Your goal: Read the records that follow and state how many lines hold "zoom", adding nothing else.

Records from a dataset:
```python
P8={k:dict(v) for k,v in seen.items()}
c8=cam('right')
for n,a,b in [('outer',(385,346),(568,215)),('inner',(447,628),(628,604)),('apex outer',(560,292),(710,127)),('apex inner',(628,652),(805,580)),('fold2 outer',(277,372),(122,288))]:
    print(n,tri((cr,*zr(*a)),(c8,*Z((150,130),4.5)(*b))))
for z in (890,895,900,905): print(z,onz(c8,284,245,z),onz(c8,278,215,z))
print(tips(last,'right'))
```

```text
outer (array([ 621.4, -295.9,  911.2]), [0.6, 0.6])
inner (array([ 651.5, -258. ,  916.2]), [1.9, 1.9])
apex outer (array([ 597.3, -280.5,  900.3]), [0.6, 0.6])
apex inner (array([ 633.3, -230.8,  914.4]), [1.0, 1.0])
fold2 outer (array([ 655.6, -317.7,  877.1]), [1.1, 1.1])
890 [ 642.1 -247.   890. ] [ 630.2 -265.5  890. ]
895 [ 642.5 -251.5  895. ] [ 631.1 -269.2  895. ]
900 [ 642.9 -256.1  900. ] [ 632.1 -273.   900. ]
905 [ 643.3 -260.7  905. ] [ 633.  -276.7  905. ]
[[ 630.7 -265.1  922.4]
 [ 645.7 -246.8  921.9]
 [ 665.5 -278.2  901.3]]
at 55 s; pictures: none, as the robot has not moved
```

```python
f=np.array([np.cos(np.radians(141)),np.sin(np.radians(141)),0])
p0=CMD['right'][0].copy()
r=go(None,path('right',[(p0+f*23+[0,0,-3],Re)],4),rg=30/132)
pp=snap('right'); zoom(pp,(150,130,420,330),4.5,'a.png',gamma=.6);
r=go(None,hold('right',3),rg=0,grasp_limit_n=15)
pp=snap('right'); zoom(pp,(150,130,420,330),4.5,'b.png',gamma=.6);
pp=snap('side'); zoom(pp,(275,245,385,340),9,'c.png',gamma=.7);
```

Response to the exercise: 3